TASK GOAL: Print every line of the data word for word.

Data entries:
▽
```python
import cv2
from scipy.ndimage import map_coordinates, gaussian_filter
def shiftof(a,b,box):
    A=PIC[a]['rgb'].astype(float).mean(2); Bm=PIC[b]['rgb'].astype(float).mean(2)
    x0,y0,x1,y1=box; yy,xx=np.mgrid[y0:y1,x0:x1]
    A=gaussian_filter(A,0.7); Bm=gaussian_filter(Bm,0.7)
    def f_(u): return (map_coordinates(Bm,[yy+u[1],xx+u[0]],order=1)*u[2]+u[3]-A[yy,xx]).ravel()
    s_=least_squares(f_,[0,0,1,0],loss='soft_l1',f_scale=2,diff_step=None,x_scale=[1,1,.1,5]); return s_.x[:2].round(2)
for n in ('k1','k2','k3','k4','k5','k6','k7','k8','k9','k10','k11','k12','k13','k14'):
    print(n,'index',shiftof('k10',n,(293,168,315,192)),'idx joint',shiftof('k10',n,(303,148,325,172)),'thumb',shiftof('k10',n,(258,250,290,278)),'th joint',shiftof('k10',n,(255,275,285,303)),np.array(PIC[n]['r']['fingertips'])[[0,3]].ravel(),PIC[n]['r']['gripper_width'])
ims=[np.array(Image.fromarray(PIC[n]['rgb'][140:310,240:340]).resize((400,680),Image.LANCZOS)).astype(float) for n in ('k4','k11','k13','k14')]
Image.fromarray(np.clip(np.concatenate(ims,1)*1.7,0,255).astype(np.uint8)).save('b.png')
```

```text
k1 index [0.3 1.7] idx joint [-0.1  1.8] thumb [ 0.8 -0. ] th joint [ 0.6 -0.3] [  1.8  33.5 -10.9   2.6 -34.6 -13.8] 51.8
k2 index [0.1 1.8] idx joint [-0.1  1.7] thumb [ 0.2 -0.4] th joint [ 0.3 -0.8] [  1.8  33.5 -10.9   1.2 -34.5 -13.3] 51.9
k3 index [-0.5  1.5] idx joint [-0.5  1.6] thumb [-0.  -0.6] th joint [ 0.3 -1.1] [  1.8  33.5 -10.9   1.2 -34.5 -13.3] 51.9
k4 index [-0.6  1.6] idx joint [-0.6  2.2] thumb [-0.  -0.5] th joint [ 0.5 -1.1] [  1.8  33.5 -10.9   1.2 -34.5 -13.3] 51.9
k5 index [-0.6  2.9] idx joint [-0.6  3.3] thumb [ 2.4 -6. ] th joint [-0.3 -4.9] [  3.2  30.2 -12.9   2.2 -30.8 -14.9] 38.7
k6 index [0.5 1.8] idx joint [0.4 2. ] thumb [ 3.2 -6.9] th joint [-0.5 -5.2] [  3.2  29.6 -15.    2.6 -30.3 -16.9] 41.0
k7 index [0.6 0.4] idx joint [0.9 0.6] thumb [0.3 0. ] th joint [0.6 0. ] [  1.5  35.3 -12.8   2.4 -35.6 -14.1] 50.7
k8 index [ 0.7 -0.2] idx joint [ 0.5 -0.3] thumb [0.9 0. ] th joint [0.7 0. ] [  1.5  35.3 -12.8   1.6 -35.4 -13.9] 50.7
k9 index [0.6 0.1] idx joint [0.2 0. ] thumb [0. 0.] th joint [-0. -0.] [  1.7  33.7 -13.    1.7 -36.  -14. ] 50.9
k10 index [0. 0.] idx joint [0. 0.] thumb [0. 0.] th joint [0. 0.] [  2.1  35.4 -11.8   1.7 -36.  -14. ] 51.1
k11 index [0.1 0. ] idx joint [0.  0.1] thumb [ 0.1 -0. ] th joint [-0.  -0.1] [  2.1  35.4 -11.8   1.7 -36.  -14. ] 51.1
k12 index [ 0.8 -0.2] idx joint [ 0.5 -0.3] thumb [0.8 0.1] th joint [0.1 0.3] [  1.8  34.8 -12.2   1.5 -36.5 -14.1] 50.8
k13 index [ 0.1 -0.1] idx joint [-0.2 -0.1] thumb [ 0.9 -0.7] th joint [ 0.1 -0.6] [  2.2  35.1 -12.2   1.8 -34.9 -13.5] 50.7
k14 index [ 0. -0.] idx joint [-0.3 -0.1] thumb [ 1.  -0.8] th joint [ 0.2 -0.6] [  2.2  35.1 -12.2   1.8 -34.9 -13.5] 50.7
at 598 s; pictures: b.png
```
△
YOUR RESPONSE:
```python
import cv2
from scipy.ndimage import map_coordinates, gaussian_filter
def shiftof(a,b,box):
    A=PIC[a]['rgb'].astype(float).mean(2); Bm=PIC[b]['rgb'].astype(float).mean(2)
    x0,y0,x1,y1=box; yy,xx=np.mgrid[y0:y1,x0:x1]
    A=gaussian_filter(A,0.7); Bm=gaussian_filter(Bm,0.7)
    def f_(u): return (map_coordinates(Bm,[yy+u[1],xx+u[0]],order=1)*u[2]+u[3]-A[yy,xx]).ravel()
    s_=least_squares(f_,[0,0,1,0],loss='soft_l1',f_scale=2,diff_step=None,x_scale=[1,1,.1,5]); return s_.x[:2].round(2)
for n in ('k1','k2','k3','k4','k5','k6','k7','k8','k9','k10','k11','k12','k13','k14'):
    print(n,'index',shiftof('k10',n,(293,168,315,192)),'idx joint',shiftof('k10',n,(303,148,325,172)),'thumb',shiftof('k10',n,(258,250,290,278)),'th joint',shiftof('k10',n,(255,275,285,303)),np.array(PIC[n]['r']['fingertips'])[[0,3]].ravel(),PIC[n]['r']['gripper_width'])
ims=[np.array(Image.fromarray(PIC[n]['rgb'][140:310,240:340]).resize((400,680),Image.LANCZOS)).astype(float) for n in ('k4','k11','k13','k14')]
Image.fromarray(np.clip(np.concatenate(ims,1)*1.7,0,255).astype(np.uint8)).save('b.png')
```

```text
k1 index [0.3 1.7] idx joint [-0.1  1.8] thumb [ 0.8 -0. ] th joint [ 0.6 -0.3] [  1.8  33.5 -10.9   2.6 -34.6 -13.8] 51.8
k2 index [0.1 1.8] idx joint [-0.1  1.7] thumb [ 0.2 -0.4] th joint [ 0.3 -0.8] [  1.8  33.5 -10.9   1.2 -34.5 -13.3] 51.9
k3 index [-0.5  1.5] idx joint [-0.5  1.6] thumb [-0.  -0.6] th joint [ 0.3 -1.1] [  1.8  33.5 -10.9   1.2 -34.5 -13.3] 51.9
k4 index [-0.6  1.6] idx joint [-0.6  2.2] thumb [-0.  -0.5] th joint [ 0.5 -1.1] [  1.8  33.5 -10.9   1.2 -34.5 -13.3] 51.9
k5 index [-0.6  2.9] idx joint [-0.6  3.3] thumb [ 2.4 -6. ] th joint [-0.3 -4.9] [  3.2  30.2 -12.9   2.2 -30.8 -14.9] 38.7
k6 index [0.5 1.8] idx joint [0.4 2. ] thumb [ 3.2 -6.9] th joint [-0.5 -5.2] [  3.2  29.6 -15.    2.6 -30.3 -16.9] 41.0
k7 index [0.6 0.4] idx joint [0.9 0.6] thumb [0.3 0. ] th joint [0.6 0. ] [  1.5  35.3 -12.8   2.4 -35.6 -14.1] 50.7
k8 index [ 0.7 -0.2] idx joint [ 0.5 -0.3] thumb [0.9 0. ] th joint [0.7 0. ] [  1.5  35.3 -12.8   1.6 -35.4 -13.9] 50.7
k9 index [0.6 0.1] idx joint [0.2 0. ] thumb [0. 0.] th joint [-0. -0.] [  1.7  33.7 -13.    1.7 -36.  -14. ] 50.9
k10 index [0. 0.] idx joint [0. 0.] thumb [0. 0.] th joint [0. 0.] [  2.1  35.4 -11.8   1.7 -36.  -14. ] 51.1
k11 index [0.1 0. ] idx joint [0.  0.1] thumb [ 0.1 -0. ] th joint [-0.  -0.1] [  2.1  35.4 -11.8   1.7 -36.  -14. ] 51.1
k12 index [ 0.8 -0.2] idx joint [ 0.5 -0.3] thumb [0.8 0.1] th joint [0.1 0.3] [  1.8  34.8 -12.2   1.5 -36.5 -14.1] 50.8
k13 index [ 0.1 -0.1] idx joint [-0.2 -0.1] thumb [ 0.9 -0.7] th joint [ 0.1 -0.6] [  2.2  35.1 -12.2   1.8 -34.9 -13.5] 50.7
k14 index [ 0. -0.] idx joint [-0.3 -0.1] thumb [ 1.  -0.8] th joint [ 0.2 -0.6] [  2.2  35.1 -12.2   1.8 -34.9 -13.5] 50.7
at 598 s; pictures: b.png
```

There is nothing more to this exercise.